946年的冬天,汴梁城破。
叛将张彦泽的骑兵踏过结冰的御街,直扑皇宫。宰相桑维翰没有逃,他换上朝服,端坐府中,问了一句:“陛下何在?”
来人冷笑。
刀锋落下前,桑维翰或许想起了三年前。
那时,他的皇帝石重贵,正意气风发地站在猎场上。
那是开运元年(944年)。后晋与契丹已经撕破脸,北境战事吃紧。但年轻的皇帝,似乎找到了比批阅奏章更重要的事。
《新五代史》轻描淡写地记下:
“辛未,射兔于板桥。乙亥,射鸭于南御园。”
射兔,射鸭。隔几天,又是一次。
到了开运二年、三年,这成了固定节目。史官笔调近乎麻木,像在记录一项常规工作:三年间,三次射兔,两次射鸭。穿插其中的,是盛大的阅兵,和频繁地“幸”某位大臣的府邸。
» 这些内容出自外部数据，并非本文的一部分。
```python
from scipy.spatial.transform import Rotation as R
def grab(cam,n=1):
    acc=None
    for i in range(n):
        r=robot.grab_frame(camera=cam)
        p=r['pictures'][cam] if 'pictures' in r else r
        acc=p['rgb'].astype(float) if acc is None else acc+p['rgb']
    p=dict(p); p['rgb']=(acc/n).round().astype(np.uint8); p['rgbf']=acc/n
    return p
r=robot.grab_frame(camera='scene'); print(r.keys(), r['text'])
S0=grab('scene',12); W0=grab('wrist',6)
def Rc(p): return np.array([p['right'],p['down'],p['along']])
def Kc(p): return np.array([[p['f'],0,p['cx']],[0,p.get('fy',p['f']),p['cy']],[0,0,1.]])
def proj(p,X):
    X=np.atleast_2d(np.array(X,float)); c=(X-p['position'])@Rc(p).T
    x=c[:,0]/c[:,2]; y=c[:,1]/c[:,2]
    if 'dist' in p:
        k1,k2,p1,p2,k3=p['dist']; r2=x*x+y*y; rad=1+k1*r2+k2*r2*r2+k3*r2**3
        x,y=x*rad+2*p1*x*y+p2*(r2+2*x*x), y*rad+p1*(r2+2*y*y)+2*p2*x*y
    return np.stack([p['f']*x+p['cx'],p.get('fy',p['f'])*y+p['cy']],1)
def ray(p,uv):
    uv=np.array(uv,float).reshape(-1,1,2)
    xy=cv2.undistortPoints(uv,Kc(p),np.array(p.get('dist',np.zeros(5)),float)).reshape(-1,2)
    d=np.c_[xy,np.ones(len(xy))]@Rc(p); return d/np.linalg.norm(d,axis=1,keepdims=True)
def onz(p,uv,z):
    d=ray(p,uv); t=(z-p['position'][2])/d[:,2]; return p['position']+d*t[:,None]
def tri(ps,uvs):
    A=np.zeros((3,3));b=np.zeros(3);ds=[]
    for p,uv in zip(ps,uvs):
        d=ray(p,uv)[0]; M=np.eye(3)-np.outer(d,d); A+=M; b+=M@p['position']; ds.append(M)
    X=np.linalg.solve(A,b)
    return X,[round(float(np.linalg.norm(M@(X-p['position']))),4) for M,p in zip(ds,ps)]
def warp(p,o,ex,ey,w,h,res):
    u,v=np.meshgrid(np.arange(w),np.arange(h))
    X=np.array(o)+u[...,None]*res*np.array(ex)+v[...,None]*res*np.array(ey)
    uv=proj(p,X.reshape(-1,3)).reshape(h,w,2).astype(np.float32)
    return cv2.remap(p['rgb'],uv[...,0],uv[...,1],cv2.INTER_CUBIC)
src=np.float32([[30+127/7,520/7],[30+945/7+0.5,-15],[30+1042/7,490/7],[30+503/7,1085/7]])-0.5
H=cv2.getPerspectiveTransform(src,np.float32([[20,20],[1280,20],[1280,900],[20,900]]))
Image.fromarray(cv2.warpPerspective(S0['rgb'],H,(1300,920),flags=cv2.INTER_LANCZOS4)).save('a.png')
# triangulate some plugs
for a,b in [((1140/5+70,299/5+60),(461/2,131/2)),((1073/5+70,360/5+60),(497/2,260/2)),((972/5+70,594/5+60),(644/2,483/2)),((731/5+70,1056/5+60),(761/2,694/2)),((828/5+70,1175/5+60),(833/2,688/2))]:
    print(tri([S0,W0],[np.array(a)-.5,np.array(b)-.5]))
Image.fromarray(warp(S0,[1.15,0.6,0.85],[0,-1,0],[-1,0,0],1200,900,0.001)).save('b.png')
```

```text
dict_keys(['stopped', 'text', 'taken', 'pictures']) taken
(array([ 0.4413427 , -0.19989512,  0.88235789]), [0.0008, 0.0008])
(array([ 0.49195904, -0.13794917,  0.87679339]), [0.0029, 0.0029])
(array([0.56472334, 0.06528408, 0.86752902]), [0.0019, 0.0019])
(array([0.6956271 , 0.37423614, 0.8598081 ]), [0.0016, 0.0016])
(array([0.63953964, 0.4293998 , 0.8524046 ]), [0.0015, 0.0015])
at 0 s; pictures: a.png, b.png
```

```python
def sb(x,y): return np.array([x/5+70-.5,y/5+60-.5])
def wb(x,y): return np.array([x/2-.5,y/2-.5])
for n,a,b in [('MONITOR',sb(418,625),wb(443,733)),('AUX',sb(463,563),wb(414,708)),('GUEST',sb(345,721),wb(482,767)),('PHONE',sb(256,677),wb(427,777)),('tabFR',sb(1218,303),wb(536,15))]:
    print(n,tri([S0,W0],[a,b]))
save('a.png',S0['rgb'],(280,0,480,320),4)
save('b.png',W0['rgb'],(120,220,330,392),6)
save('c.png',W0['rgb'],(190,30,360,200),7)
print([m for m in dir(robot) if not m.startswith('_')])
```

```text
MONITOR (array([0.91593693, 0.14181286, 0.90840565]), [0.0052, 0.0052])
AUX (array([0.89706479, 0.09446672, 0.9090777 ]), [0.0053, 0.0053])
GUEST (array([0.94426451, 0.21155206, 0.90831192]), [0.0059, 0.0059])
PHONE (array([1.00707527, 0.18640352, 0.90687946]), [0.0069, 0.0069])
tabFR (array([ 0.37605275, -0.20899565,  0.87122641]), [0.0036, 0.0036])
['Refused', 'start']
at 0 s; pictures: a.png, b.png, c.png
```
仿佛治国理政的节奏,就该是:阅兵、射猎、串门、再阅兵。
多热闹啊。
旌旗招展,骏马奔腾,箭矢破空而出,围观的将士山呼万岁。每一次命中,都是皇权威严的完美展演。
史书没写他射中了几只兔子。
但写下了另一件事:他几乎不怎么看奏章了。
一个细节,细思极恐。
就在桑维翰被杀前,另一位大将景延广被契丹俘获。耶律德光质问他:“导致两国失和,是不是你的主意?” 这位曾叫嚣“横磨剑十万口”的硬汉,崩溃了,他把责任推给了已故的皇帝和几位宰相。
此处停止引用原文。